Downfall (Delphine Rougier Thriller) by Sally Spedding

Downfall (Delphine Rougier Thriller) by Sally Spedding

Author:Sally Spedding [Spedding, Sally]
Language: eng
Format: epub
Publisher: Sharpe Books
Published: 2019-05-13T04:00:00+00:00


23.

10.35 hrs.

From a sudden flicker of insight to a churning over and over of the very latest developments, Delphine left the D338 just past Beaumont-sur-Sarthe and pulled into a deserted, pot-holed parking area in front of a small guest house and campsite named Auberge de l’Aube. Here, another, more decrepit sign indicated the Bois des Hermites some two kilometres away.

Jérôme Meyer’s last-minute discovery on his computer had left her firing on more cylinders than her loyal but underpowered wheels. Sensing that now more than ever, the dead baby boy in the Hôtel les Palmiers was somehow connected to Basma Arouar’s former enterprise on the Rue des Mazières, in Saint-Denis. There, in April 1996, another infant, this time a mixed-race baby girl of just five days old, had been found dead in her cot in the bedroom she’d shared with her mother. Also unnamed.

‘… Her little kidneys failed. Then everything else… too quickly… too quickly…”

Unnamed? Why? Could she have been Basma’s child? Delphine had thought out loud before the archivist reminded her of the country’s privacy laws to safeguard the identities of those at risk. Especially if a lunatic was on the loose. But in this heartbreaking case, it seemed that the birth mother, a forty-four-year-old Algerian, had fled the capital, never to be seen again.

Delphine had swiftly done the maths. Hadn’t her former boss worked at the Hôtel les Palmiers for seven years? Been fifty-four at the time of her death?

“Was there a Coroner’s report?” She’d asked her new ally before leaving his domain.

“Nothing. No birth certificate either, and no record of any burial or cremation. My curiosity was aroused at the time, but then,” he’d shrugged. “Too much other, bigger news was surging in.”

*

Delphine pushed her defunct, spotted umbrella into an already full poubelle, and brought up the substantial collar of her mother’s coat to cover her ears. Then she picked her way past various chained-up pieces of play equipment and the odd bench-style table and chairs badly in need of a lick of paint. But this was winter. Most things excusable because of it.
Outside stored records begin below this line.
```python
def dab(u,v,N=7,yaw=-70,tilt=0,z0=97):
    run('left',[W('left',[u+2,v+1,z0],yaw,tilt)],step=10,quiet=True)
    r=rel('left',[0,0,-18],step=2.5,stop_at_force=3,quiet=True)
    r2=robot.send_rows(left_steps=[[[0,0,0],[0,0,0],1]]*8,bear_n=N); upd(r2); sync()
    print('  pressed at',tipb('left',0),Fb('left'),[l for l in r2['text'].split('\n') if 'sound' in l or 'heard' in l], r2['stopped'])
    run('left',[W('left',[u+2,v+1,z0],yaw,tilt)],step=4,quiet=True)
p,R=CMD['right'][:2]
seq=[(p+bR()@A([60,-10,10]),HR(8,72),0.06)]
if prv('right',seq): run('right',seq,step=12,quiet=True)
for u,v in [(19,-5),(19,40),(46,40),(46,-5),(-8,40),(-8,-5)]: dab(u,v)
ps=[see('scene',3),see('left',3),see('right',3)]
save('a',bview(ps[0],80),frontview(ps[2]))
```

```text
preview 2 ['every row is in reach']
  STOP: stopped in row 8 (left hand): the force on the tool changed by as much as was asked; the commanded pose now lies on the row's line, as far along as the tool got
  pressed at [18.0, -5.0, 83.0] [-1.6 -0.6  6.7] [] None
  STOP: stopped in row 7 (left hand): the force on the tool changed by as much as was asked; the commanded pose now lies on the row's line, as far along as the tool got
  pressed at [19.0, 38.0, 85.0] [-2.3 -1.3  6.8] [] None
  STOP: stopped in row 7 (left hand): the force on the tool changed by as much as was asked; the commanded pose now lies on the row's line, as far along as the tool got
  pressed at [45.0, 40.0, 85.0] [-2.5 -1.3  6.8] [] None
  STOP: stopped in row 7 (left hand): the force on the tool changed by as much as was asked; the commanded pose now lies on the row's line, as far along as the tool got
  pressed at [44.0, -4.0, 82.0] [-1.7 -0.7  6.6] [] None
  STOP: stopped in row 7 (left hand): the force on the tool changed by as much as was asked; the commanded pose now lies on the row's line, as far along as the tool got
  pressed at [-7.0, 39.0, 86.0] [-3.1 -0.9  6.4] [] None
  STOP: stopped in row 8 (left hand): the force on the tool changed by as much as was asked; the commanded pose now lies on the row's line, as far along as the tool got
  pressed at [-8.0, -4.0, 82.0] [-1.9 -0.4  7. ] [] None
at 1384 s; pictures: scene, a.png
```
Most things, except the freezing hybrid of hail and rain still falling.

To the right of the shabby-looking Auberge de l’Aube, stood a row of what must have once been smart log cabins, each with its own, faded sign naming an exotic animal. ZÈBRE, LION, PANTHÈRE and the like. She wondered which one the Seghers’ had stayed in. Or even in the house itself? Meyer’s online research hadn’t said.

The door for deliveries was signed towards the right-hand side of the house, beneath a large, wooden trellis supporting a jungle of dead vines. A sorry sight, and one which made her want to tear them down and start again. Like her efforts at Bellevue when there’d been some hope.

An elderly woman so hunched over, her face was almost hidden, opened the door. It then took a huge effort stirred more by anxiety than curiosity, for her to raise her gaze and, with a surge of sadness, Delphine could see she’d once been beautiful.